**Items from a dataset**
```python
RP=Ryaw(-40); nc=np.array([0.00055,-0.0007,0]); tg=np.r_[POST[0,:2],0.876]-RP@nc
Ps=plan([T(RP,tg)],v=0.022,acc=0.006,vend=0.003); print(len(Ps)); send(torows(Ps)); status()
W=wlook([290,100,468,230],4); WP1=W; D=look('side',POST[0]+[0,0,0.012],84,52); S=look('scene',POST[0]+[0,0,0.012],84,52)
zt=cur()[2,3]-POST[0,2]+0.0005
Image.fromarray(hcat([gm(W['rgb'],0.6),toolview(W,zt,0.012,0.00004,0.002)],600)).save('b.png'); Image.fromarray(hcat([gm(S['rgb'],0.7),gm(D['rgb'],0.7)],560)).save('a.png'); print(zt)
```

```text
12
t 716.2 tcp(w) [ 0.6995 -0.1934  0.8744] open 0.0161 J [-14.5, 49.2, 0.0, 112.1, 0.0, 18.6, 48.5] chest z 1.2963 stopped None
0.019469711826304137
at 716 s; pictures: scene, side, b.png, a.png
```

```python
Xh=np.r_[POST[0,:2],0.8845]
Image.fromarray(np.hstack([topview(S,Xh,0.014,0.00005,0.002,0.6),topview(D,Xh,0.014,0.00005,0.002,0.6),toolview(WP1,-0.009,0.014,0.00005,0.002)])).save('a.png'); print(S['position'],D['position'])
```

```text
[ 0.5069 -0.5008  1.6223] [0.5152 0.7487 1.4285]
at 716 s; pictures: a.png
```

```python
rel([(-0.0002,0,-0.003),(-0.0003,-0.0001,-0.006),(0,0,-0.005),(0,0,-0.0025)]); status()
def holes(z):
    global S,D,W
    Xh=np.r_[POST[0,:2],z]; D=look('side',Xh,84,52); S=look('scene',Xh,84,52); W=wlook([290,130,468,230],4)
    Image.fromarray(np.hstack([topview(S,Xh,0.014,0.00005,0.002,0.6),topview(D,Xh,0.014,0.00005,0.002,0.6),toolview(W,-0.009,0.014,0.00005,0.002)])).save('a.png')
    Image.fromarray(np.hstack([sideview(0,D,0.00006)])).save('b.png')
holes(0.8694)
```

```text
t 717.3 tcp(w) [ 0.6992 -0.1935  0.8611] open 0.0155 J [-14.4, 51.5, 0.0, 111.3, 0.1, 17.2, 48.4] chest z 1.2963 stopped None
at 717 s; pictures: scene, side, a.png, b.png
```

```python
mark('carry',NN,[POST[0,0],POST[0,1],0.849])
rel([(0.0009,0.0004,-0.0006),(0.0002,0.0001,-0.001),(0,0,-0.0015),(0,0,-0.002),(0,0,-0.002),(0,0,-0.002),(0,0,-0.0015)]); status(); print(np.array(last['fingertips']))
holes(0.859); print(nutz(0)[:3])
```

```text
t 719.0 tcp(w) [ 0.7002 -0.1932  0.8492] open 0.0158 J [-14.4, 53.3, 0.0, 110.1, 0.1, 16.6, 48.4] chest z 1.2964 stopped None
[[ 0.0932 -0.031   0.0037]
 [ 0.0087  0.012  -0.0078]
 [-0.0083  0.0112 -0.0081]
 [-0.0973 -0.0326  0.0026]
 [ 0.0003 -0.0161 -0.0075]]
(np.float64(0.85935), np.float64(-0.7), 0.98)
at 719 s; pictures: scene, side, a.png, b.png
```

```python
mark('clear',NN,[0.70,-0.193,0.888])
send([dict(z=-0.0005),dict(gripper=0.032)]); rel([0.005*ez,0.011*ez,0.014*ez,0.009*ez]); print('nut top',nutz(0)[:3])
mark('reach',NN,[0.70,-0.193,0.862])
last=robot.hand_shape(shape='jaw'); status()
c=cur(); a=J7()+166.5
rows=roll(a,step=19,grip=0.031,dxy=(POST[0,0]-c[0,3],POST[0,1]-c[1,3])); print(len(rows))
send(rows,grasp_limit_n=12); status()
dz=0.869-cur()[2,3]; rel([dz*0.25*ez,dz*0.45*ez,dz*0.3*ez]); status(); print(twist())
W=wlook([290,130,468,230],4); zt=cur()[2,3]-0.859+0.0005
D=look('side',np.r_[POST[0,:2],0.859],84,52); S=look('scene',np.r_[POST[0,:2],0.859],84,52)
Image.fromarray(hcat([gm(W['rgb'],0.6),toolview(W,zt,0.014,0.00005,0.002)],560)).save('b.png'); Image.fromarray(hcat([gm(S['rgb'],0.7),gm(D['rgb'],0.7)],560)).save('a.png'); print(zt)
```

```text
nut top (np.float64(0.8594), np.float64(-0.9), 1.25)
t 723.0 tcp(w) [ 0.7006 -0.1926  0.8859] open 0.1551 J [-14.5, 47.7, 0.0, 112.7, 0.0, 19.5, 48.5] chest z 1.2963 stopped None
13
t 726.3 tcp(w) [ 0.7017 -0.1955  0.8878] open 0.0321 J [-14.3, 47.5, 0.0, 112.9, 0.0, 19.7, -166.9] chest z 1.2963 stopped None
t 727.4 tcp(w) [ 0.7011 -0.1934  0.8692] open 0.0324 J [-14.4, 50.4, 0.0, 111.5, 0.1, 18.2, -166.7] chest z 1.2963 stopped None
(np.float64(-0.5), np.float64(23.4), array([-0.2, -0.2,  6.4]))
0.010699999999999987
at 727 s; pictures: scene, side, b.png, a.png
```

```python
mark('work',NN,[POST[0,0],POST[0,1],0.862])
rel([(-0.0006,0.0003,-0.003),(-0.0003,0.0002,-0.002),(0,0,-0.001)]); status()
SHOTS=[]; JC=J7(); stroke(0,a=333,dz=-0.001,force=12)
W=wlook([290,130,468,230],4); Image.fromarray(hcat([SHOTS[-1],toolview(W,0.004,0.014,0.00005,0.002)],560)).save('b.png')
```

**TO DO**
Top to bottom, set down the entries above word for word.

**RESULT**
```python
RP=Ryaw(-40); nc=np.array([0.00055,-0.0007,0]); tg=np.r_[POST[0,:2],0.876]-RP@nc
Ps=plan([T(RP,tg)],v=0.022,acc=0.006,vend=0.003); print(len(Ps)); send(torows(Ps)); status()
W=wlook([290,100,468,230],4); WP1=W; D=look('side',POST[0]+[0,0,0.012],84,52); S=look('scene',POST[0]+[0,0,0.012],84,52)
zt=cur()[2,3]-POST[0,2]+0.0005
Image.fromarray(hcat([gm(W['rgb'],0.6),toolview(W,zt,0.012,0.00004,0.002)],600)).save('b.png'); Image.fromarray(hcat([gm(S['rgb'],0.7),gm(D['rgb'],0.7)],560)).save('a.png'); print(zt)
```

```text
12
t 716.2 tcp(w) [ 0.6995 -0.1934  0.8744] open 0.0161 J [-14.5, 49.2, 0.0, 112.1, 0.0, 18.6, 48.5] chest z 1.2963 stopped None
0.019469711826304137
at 716 s; pictures: scene, side, b.png, a.png
```

```python
Xh=np.r_[POST[0,:2],0.8845]
Image.fromarray(np.hstack([topview(S,Xh,0.014,0.00005,0.002,0.6),topview(D,Xh,0.014,0.00005,0.002,0.6),toolview(WP1,-0.009,0.014,0.00005,0.002)])).save('a.png'); print(S['position'],D['position'])
```

```text
[ 0.5069 -0.5008  1.6223] [0.5152 0.7487 1.4285]
at 716 s; pictures: a.png
```

```python
rel([(-0.0002,0,-0.003),(-0.0003,-0.0001,-0.006),(0,0,-0.005),(0,0,-0.0025)]); status()
def holes(z):
    global S,D,W
    Xh=np.r_[POST[0,:2],z]; D=look('side',Xh,84,52); S=look('scene',Xh,84,52); W=wlook([290,130,468,230],4)
    Image.fromarray(np.hstack([topview(S,Xh,0.014,0.00005,0.002,0.6),topview(D,Xh,0.014,0.00005,0.002,0.6),toolview(W,-0.009,0.014,0.00005,0.002)])).save('a.png')
    Image.fromarray(np.hstack([sideview(0,D,0.00006)])).save('b.png')
holes(0.8694)
```

```text
t 717.3 tcp(w) [ 0.6992 -0.1935  0.8611] open 0.0155 J [-14.4, 51.5, 0.0, 111.3, 0.1, 17.2, 48.4] chest z 1.2963 stopped None
at 717 s; pictures: scene, side, a.png, b.png
```

```python
mark('carry',NN,[POST[0,0],POST[0,1],0.849])
rel([(0.0009,0.0004,-0.0006),(0.0002,0.0001,-0.001),(0,0,-0.0015),(0,0,-0.002),(0,0,-0.002),(0,0,-0.002),(0,0,-0.0015)]); status(); print(np.array(last['fingertips']))
holes(0.859); print(nutz(0)[:3])
```

```text
t 719.0 tcp(w) [ 0.7002 -0.1932  0.8492] open 0.0158 J [-14.4, 53.3, 0.0, 110.1, 0.1, 16.6, 48.4] chest z 1.2964 stopped None
[[ 0.0932 -0.031   0.0037]
 [ 0.0087  0.012  -0.0078]
 [-0.0083  0.0112 -0.0081]
 [-0.0973 -0.0326  0.0026]
 [ 0.0003 -0.0161 -0.0075]]
(np.float64(0.85935), np.float64(-0.7), 0.98)
at 719 s; pictures: scene, side, a.png, b.png
```

```python
mark('clear',NN,[0.70,-0.193,0.888])
send([dict(z=-0.0005),dict(gripper=0.032)]); rel([0.005*ez,0.011*ez,0.014*ez,0.009*ez]); print('nut top',nutz(0)[:3])
mark('reach',NN,[0.70,-0.193,0.862])
last=robot.hand_shape(shape='jaw'); status()
c=cur(); a=J7()+166.5
rows=roll(a,step=19,grip=0.031,dxy=(POST[0,0]-c[0,3],POST[0,1]-c[1,3])); print(len(rows))
send(rows,grasp_limit_n=12); status()
dz=0.869-cur()[2,3]; rel([dz*0.25*ez,dz*0.45*ez,dz*0.3*ez]); status(); print(twist())
W=wlook([290,130,468,230],4); zt=cur()[2,3]-0.859+0.0005
D=look('side',np.r_[POST[0,:2],0.859],84,52); S=look('scene',np.r_[POST[0,:2],0.859],84,52)
Image.fromarray(hcat([gm(W['rgb'],0.6),toolview(W,zt,0.014,0.00005,0.002)],560)).save('b.png'); Image.fromarray(hcat([gm(S['rgb'],0.7),gm(D['rgb'],0.7)],560)).save('a.png'); print(zt)
```

```text
nut top (np.float64(0.8594), np.float64(-0.9), 1.25)
t 723.0 tcp(w) [ 0.7006 -0.1926  0.8859] open 0.1551 J [-14.5, 47.7, 0.0, 112.7, 0.0, 19.5, 48.5] chest z 1.2963 stopped None
13
t 726.3 tcp(w) [ 0.7017 -0.1955  0.8878] open 0.0321 J [-14.3, 47.5, 0.0, 112.9, 0.0, 19.7, -166.9] chest z 1.2963 stopped None
t 727.4 tcp(w) [ 0.7011 -0.1934  0.8692] open 0.0324 J [-14.4, 50.4, 0.0, 111.5, 0.1, 18.2, -166.7] chest z 1.2963 stopped None
(np.float64(-0.5), np.float64(23.4), array([-0.2, -0.2,  6.4]))
0.010699999999999987
at 727 s; pictures: scene, side, b.png, a.png
```

```python
mark('work',NN,[POST[0,0],POST[0,1],0.862])
rel([(-0.0006,0.0003,-0.003),(-0.0003,0.0002,-0.002),(0,0,-0.001)]); status()
SHOTS=[]; JC=J7(); stroke(0,a=333,dz=-0.001,force=12)
W=wlook([290,130,468,230],4); Image.fromarray(hcat([SHOTS[-1],toolview(W,0.004,0.014,0.00005,0.002)],560)).save('b.png')
```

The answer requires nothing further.